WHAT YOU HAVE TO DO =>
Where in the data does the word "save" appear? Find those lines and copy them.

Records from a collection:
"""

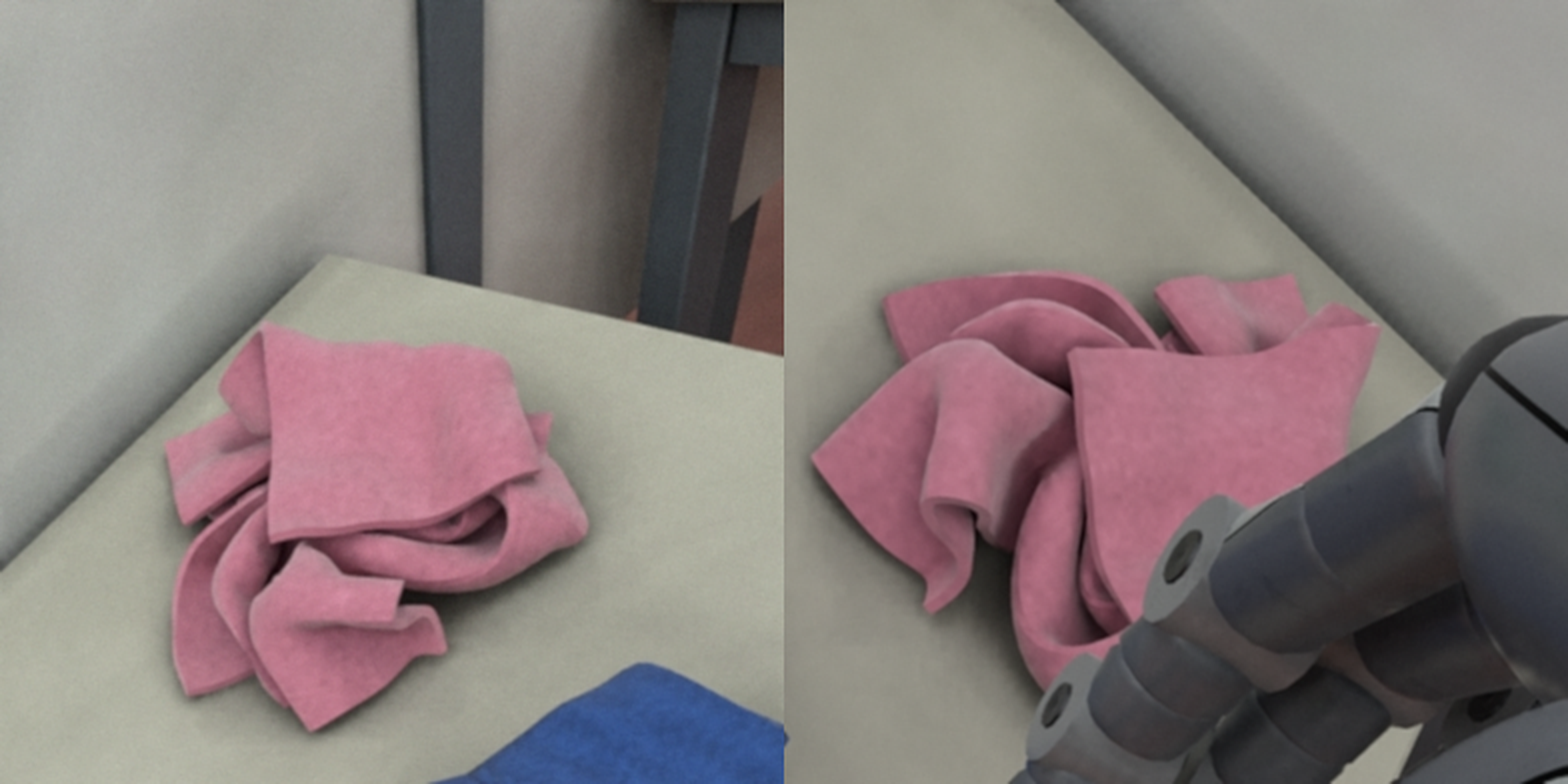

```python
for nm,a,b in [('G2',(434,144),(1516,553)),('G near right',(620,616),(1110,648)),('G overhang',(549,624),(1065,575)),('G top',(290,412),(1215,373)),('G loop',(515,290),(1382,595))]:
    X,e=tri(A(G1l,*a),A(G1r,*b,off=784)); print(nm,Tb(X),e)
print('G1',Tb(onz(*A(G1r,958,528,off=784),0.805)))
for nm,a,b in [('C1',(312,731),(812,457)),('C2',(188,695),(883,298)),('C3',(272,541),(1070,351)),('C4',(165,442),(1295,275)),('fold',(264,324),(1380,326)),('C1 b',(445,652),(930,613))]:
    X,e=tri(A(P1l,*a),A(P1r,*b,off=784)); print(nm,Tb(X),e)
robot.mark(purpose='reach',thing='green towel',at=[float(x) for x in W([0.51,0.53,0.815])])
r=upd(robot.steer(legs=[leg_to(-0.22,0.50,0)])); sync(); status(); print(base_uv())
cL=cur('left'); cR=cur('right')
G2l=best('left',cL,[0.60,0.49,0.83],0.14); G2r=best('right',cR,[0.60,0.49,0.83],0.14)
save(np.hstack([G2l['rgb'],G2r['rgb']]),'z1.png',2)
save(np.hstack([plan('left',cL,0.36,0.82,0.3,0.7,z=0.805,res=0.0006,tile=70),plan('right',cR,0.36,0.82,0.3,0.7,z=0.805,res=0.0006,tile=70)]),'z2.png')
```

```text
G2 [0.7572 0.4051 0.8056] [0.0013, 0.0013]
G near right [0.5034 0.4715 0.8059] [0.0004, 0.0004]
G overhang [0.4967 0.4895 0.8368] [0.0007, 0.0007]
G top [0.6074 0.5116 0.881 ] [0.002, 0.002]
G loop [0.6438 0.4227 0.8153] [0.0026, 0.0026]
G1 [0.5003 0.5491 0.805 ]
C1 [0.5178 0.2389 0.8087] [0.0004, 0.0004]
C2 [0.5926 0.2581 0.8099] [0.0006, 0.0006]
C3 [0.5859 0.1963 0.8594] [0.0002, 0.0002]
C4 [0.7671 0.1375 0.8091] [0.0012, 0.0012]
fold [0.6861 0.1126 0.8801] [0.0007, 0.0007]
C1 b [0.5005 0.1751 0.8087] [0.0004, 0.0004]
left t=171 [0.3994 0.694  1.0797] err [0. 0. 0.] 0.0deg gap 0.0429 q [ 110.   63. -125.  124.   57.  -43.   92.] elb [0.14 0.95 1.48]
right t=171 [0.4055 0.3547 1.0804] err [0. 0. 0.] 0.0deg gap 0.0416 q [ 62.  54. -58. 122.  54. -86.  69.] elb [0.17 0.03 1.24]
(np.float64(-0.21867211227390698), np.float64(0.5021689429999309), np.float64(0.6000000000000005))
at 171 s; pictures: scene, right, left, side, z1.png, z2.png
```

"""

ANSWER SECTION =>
save(np.hstack([G2l['rgb'],G2r['rgb']]),'z1.png',2)
save(np.hstack([plan('left',cL,0.36,0.82,0.3,0.7,z=0.805,res=0.0006,tile=70),plan('right',cR,0.36,0.82,0.3,0.7,z=0.805,res=0.0006,tile=70)]),'z2.png')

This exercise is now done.